Reflections on John 6:16-21
In the verses prior to our reading, John tells us that the crowd had started following Jesus because of the signs he was doing for the sick. Then, following Jesus’ feeding of the five thousand, they become convinced that he was a prophet in the tradition of Moses – a prophet/leader who was able to communicate directly with God and, therefore, whose commands need only to be obeyed and they would be restored to the land of promise. A land of peace. A land of plenty.
John tells us that this hope, framed within the crowds existing worldview, grew quickly into a vison of Jesus as a saviour king who would free them from the Roman invaders and restore them to the land.
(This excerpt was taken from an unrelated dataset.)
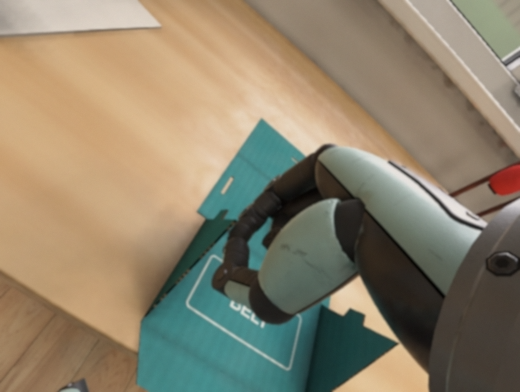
God’s kingdom on earth…, or so the common understanding of the day would have it.
This faith-view framed Jesus as a certain kind of teacher and a certain type of leader – giving rise to a particular hope and particular expectations. But when these failed to materialize, Jesus, it was concluded, wasn’t worth following after all and many of the crowd, we find out later, simply turned round and left.
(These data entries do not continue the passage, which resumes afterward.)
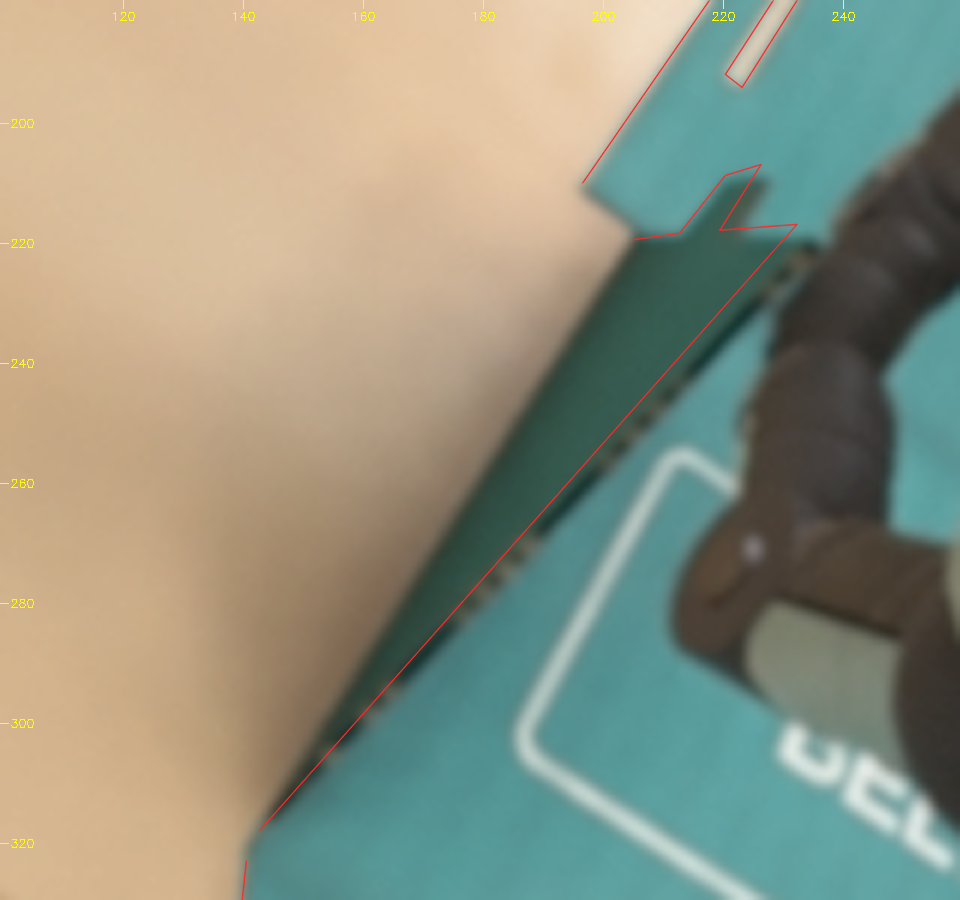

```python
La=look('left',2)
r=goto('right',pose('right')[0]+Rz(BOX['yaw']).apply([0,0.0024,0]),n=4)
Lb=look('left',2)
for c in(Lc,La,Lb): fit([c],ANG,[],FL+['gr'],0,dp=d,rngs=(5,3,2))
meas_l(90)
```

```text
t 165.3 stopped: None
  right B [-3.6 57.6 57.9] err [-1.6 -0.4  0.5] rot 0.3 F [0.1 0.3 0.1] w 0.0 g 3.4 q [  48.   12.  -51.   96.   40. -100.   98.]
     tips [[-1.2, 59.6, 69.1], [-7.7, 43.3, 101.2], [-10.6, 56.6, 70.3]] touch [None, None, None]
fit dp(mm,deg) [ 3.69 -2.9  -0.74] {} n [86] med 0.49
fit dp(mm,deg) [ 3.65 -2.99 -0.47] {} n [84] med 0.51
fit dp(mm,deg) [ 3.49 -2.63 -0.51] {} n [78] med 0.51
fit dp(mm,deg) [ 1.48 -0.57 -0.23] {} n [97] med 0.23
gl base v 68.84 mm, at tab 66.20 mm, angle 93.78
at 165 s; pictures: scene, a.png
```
For the twelve disciples, however, their experience on the lake framed Jesus altogether differently. The disciples experienced Jesus not as one like Moses, but as the ‘I Am’ whom Moses encountered in the burning bush – The One who is immanent in all and transcendent over all. A point John doubles down on by narrating Jesus’ dominion over the elements and his power to drive out fear.
This embodied encounter frames Jesus in such a way that when the twelve are later asked, ‘why do you not leave me’. They replied, ‘Lord, to whom can we go? You have the words of eternal life’. The disciples experience had framed Jesus as ‘life eternal’. Life in all its potential. Life in all its actuality. Life in all its fullness. There was, therefore, nowhere else for the disciples to go.
That the disciples in their day, and we in ours, encounter The One who is immanent in all and transcendent over all as The One who simultaneously breathes words of comfort – I Am: do not be afraid – is the source of all peace and all joy. Now and for evermore. Amen.